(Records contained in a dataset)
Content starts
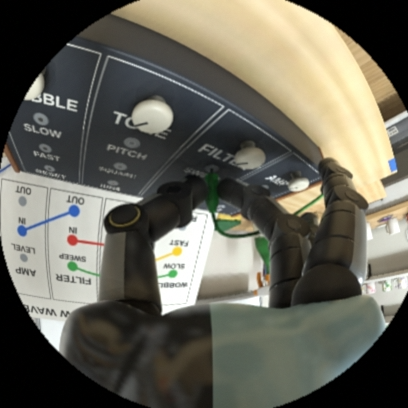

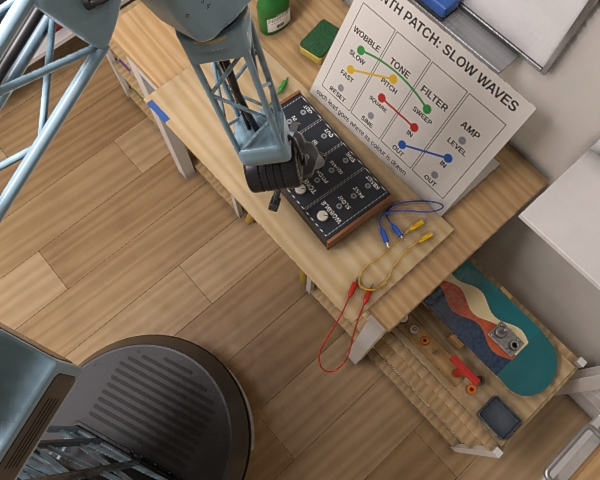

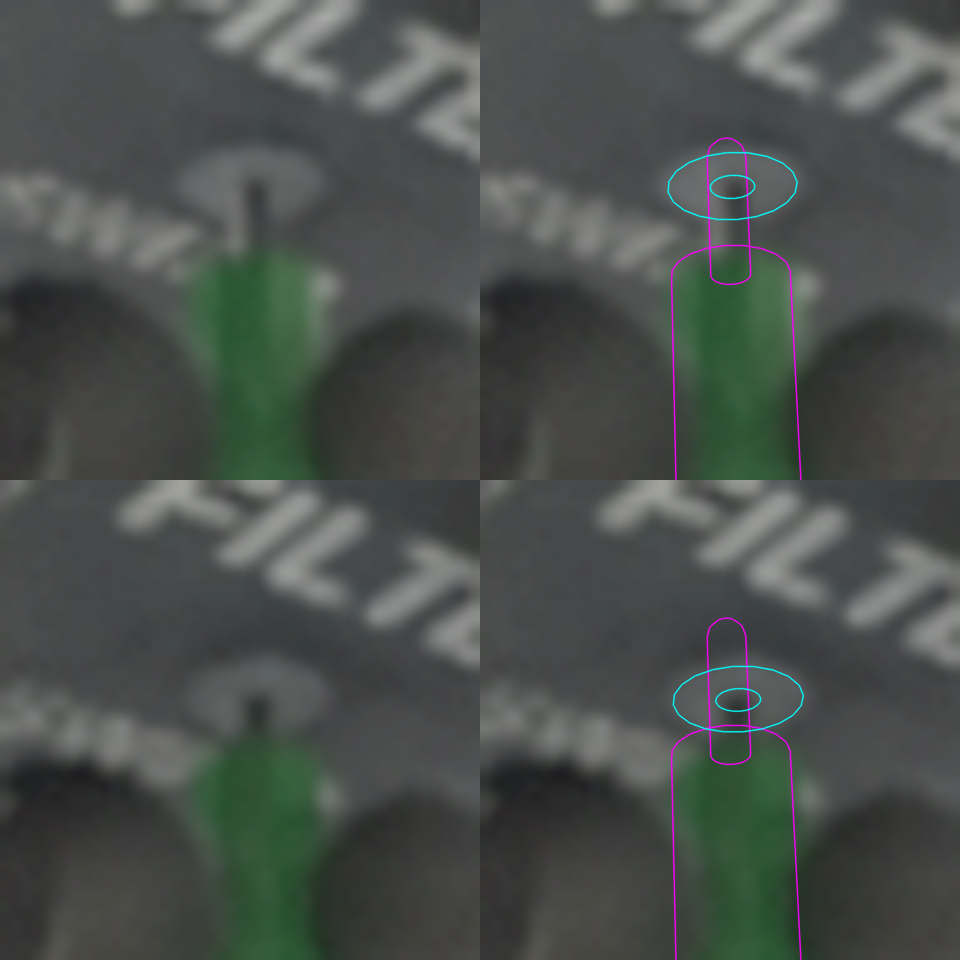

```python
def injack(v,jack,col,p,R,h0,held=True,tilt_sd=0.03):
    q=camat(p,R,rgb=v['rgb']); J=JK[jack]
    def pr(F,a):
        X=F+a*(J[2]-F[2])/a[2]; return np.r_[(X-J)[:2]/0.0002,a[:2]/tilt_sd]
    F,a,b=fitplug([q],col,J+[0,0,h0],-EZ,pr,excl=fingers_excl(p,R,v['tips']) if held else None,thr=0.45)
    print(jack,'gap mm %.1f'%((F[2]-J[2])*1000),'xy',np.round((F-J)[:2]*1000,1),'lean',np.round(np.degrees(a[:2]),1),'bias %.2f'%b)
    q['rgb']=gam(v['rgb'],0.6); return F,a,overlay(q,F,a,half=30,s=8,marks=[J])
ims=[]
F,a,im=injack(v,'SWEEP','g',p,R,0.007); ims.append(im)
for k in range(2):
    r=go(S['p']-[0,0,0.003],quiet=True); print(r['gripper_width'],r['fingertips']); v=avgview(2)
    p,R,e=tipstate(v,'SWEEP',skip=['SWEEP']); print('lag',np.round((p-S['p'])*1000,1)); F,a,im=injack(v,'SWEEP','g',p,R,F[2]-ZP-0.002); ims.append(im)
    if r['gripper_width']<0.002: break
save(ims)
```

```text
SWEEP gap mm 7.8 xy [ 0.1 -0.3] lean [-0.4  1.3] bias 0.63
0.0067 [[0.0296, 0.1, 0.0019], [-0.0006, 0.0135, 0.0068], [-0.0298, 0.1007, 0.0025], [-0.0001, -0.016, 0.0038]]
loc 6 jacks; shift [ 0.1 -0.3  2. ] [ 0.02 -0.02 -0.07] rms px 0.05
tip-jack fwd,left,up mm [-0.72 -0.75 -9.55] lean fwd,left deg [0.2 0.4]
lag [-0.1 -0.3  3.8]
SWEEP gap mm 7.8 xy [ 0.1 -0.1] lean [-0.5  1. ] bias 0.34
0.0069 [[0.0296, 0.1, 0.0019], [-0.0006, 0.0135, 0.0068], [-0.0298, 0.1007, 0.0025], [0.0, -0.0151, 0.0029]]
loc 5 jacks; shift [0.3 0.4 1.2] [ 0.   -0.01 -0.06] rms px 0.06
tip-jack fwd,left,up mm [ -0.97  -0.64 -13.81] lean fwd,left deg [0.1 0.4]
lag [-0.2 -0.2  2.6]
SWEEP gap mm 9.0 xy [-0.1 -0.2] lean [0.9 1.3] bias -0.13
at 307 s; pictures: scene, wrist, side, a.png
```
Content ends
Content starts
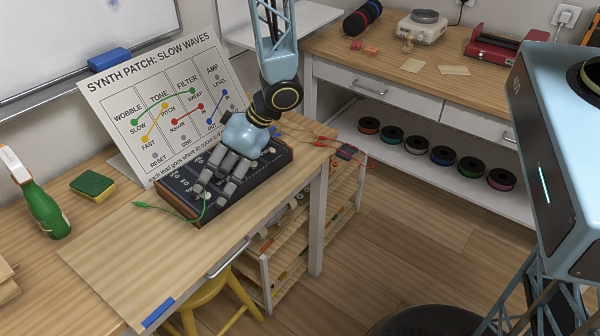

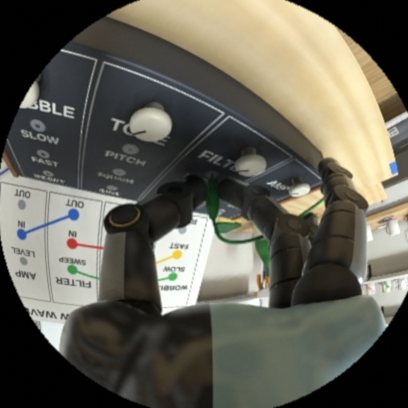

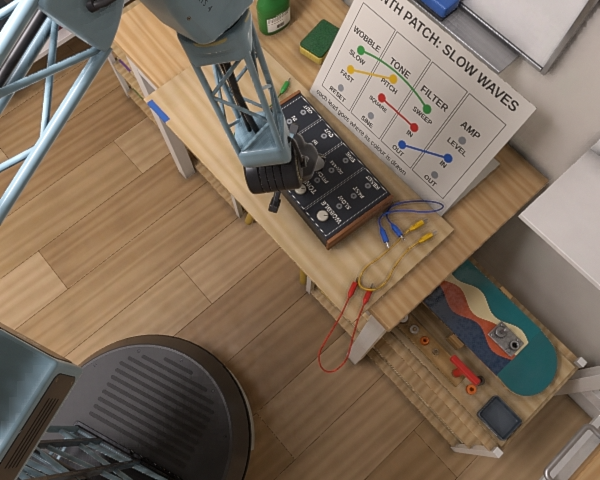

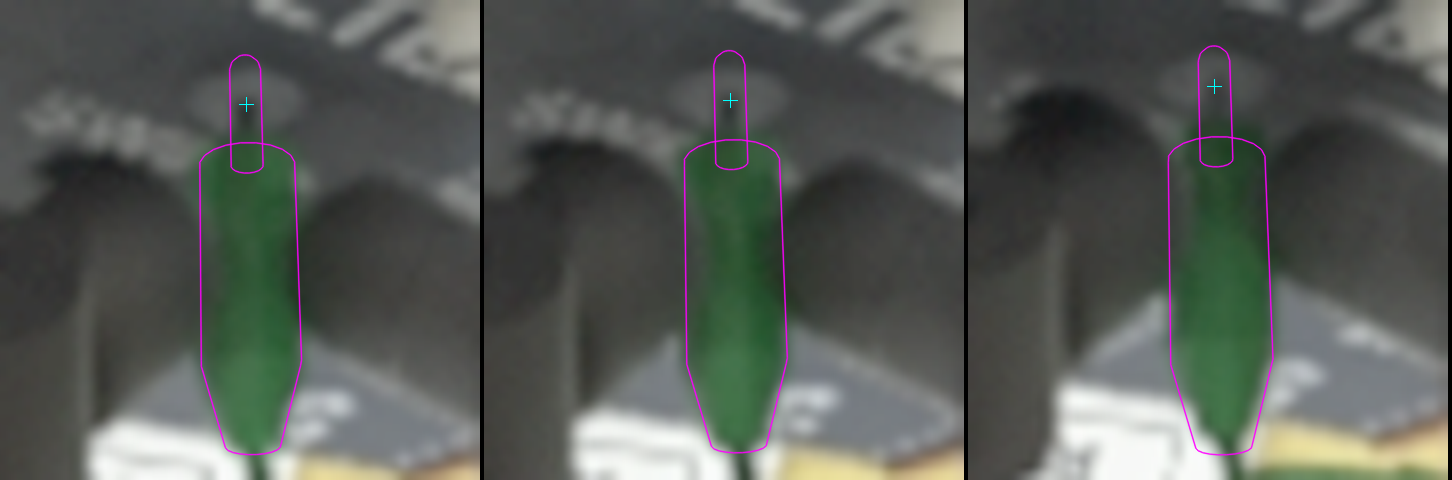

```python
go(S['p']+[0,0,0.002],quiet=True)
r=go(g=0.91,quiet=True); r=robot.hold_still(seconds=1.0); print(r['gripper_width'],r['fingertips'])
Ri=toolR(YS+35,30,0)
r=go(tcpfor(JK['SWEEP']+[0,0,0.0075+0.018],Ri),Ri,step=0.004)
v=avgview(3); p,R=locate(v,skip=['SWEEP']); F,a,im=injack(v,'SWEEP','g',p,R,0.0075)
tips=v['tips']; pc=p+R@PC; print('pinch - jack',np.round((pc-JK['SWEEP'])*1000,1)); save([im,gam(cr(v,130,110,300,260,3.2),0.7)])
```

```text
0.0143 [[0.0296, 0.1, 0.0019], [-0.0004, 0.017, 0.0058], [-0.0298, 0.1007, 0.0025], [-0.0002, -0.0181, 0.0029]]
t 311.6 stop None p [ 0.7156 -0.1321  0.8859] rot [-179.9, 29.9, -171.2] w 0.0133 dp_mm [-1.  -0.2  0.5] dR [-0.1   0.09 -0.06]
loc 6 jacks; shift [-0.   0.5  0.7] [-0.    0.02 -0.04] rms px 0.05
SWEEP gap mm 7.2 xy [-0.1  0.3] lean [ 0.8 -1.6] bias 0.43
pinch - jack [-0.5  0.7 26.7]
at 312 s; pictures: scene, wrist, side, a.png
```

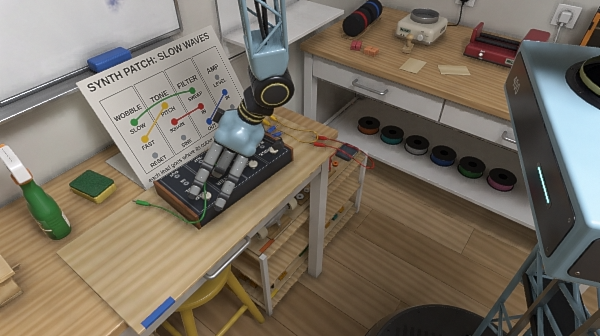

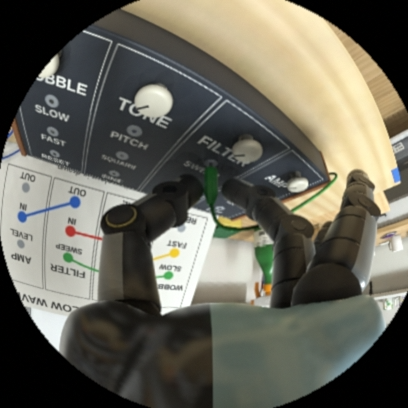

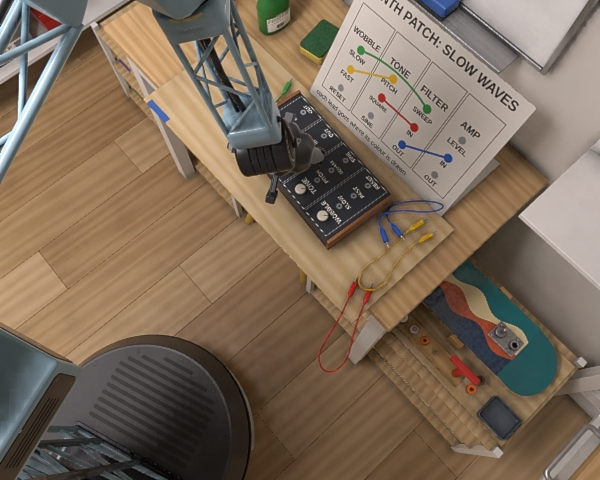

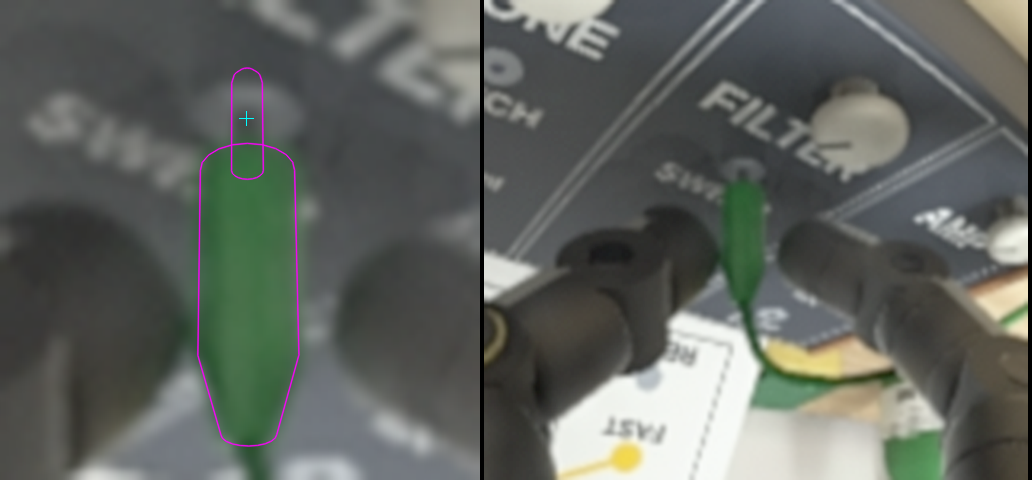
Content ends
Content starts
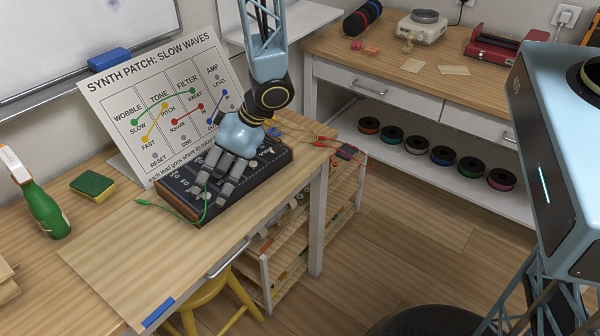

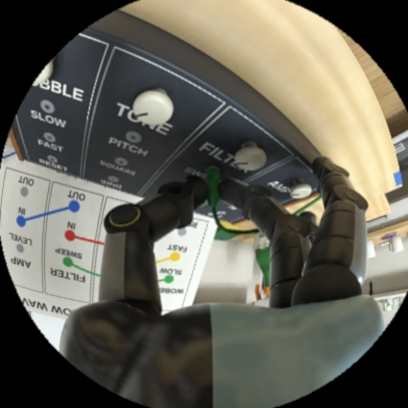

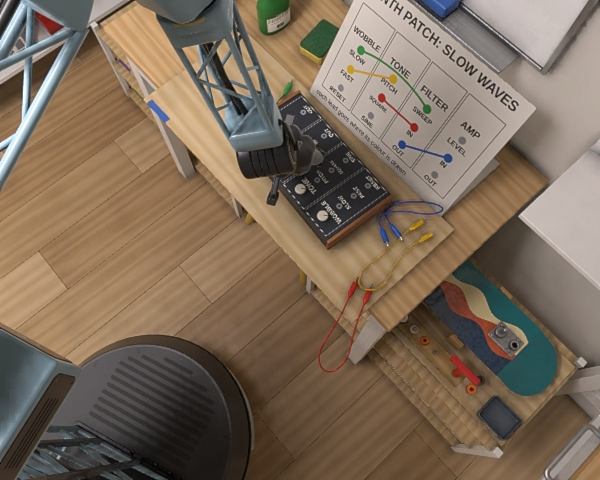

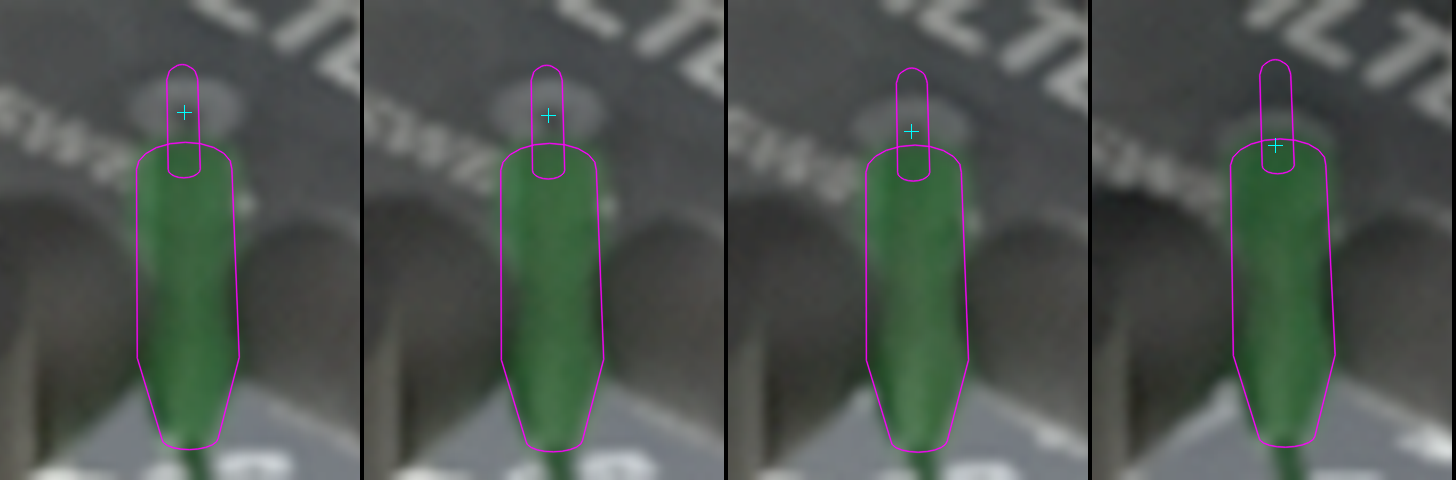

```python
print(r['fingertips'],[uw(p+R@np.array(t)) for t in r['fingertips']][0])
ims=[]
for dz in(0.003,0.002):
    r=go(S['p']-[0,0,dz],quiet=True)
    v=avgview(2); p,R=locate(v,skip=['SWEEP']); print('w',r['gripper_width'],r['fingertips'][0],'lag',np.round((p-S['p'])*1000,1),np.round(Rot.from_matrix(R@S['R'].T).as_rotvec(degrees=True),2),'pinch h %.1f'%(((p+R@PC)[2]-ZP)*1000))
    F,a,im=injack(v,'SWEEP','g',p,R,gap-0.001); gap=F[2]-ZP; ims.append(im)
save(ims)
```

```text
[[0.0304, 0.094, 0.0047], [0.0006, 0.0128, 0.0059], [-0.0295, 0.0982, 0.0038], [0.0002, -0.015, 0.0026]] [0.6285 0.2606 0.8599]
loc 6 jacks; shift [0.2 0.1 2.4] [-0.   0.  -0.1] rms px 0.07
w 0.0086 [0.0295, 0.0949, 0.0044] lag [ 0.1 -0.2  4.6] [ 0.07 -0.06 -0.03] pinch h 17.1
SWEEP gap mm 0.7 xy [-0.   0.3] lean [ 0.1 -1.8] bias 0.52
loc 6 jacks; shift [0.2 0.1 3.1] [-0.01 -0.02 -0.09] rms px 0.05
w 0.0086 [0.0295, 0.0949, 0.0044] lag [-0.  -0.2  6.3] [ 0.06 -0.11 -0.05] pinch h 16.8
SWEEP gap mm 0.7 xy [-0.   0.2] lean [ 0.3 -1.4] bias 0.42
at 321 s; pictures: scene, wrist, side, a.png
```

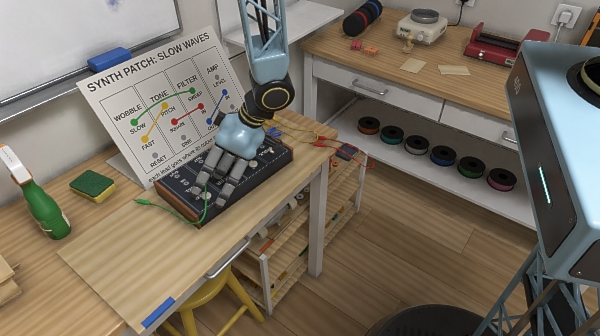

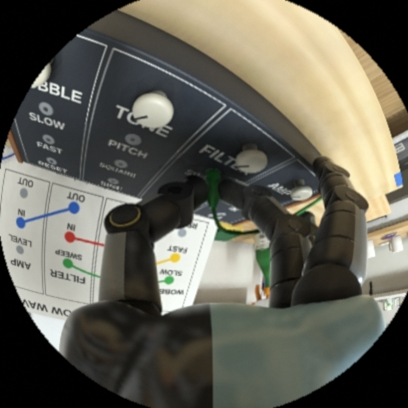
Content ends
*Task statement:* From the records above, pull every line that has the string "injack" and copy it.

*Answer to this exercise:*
def injack(v,jack,col,p,R,h0,held=True,tilt_sd=0.03):
F,a,im=injack(v,'SWEEP','g',p,R,0.007); ims.append(im)
    p,R,e=tipstate(v,'SWEEP',skip=['SWEEP']); print('lag',np.round((p-S['p'])*1000,1)); F,a,im=injack(v,'SWEEP','g',p,R,F[2]-ZP-0.002); ims.append(im)
v=avgview(3); p,R=locate(v,skip=['SWEEP']); F,a,im=injack(v,'SWEEP','g',p,R,0.0075)
    F,a,im=injack(v,'SWEEP','g',p,R,gap-0.001); gap=F[2]-ZP; ims.append(im)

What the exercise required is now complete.